Наталья, расскажите, как в вашей жизни появились наркотики?

Шел 1998 год, моему первому ребенку было 9 месяцев, а на дворе рассвет героиновых «вкусняшек». Тогда в каждом подъезде, дворе были молодые люди, у которых можно было купить.

У меня была подруга, она жила с парнем, родила месяца на два раньше меня. Я одна растила ребенка и жутко уставала. Однажды мы вместе гуляли с детьми, и она рассказала, про такую «штуку», от которой появляется много сил. Понюхали раз, потом второй, третий. Через полтора месяца я уже была на системе. Подруга в конце концов бросила употреблять, а я нет. Сама не поняла, как туда влезла. Если бы я знала что-то о наркотиках, то точно не стала бы и пробовать.

Какие у вас сейчас отношения с родными?

Очень хорошие – родители хвалят меня, не нарадуются. У меня прекрасная семья, муж, и просто золотая свекровь.

Удается ли вам совмещать заботу о ребенке с работой?

Да, потому что большая часть консультации проходит онлайн, либо телефону. И ребенок очень спокойный.

Наталья, то, что вы с мужем работаете вместе, помогает, мешает или никак не влияет на супружество?

Очень помогает. Между нами много общего.
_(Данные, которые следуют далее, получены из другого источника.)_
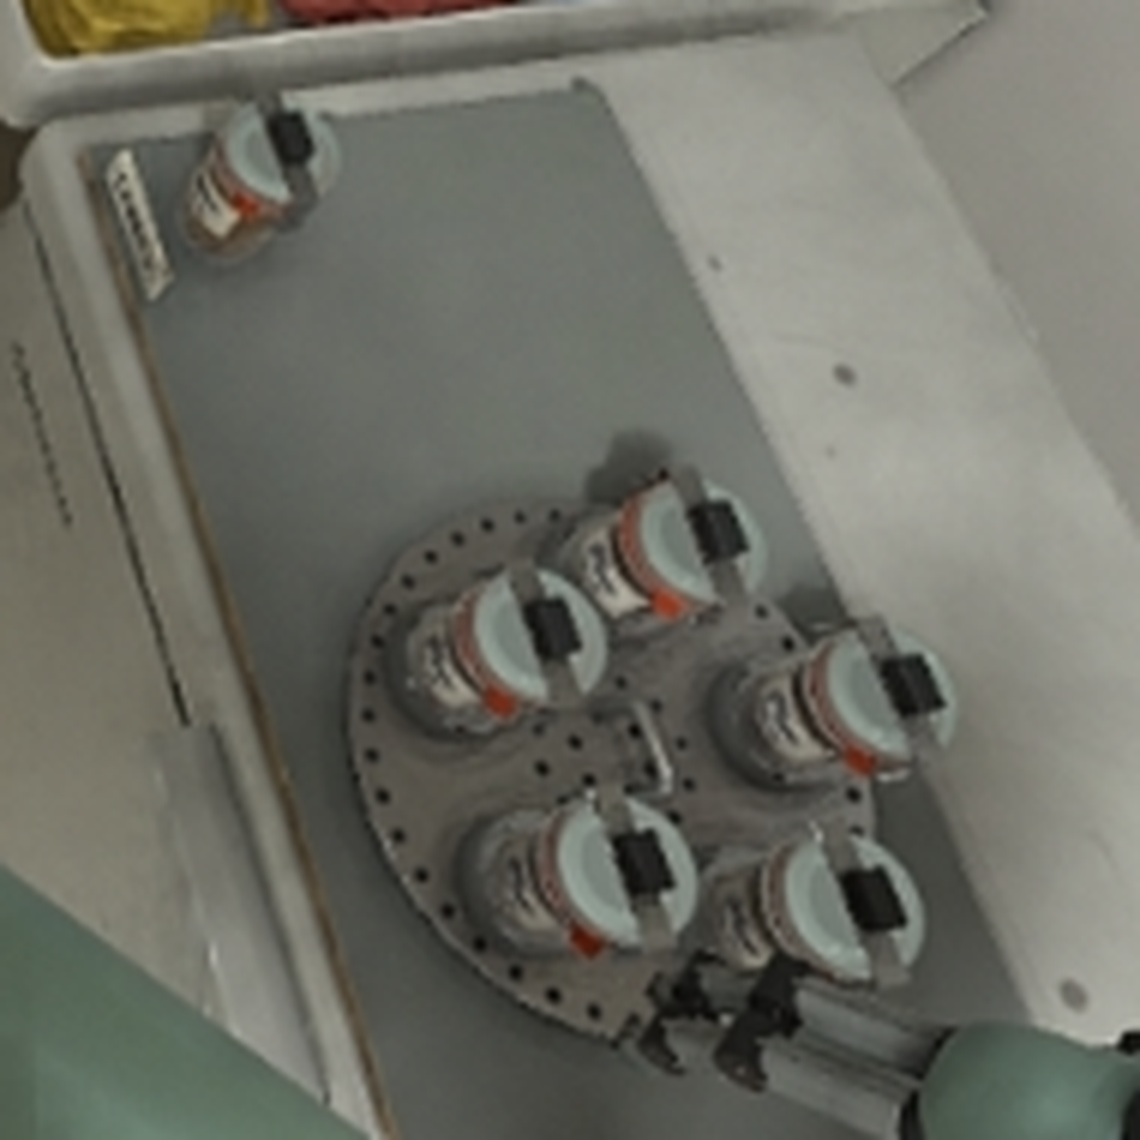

Всегда есть о чем поговорить, где-то поддержать советом. Не знаю, как сложились бы наши отношения, если бы у нас этого не было. 

Достижения, которыми вы гордитесь?

Это моя жизнь, которую я кардинально изменила. Улыбки родителей и восстановленные отношения со старшим сыном. Еще одна гордость, это мои друзья – настоящие, искренние и бескорыстные.

Поделитесь планами?

Я бы очень хотела работать с партнерами людей, которым диагностировали ВИЧ. Естественно, делать это надо очень тактично с соблюдением мер конфиденциальности. Мне эта идея очень интересна, надеюсь, когда сыночек подрастет до детского сада, смогу этим заняться.  

В личной жизни – хочу еще доченьку. Уже предупредила мужа, чтобы готовился. (Смеется).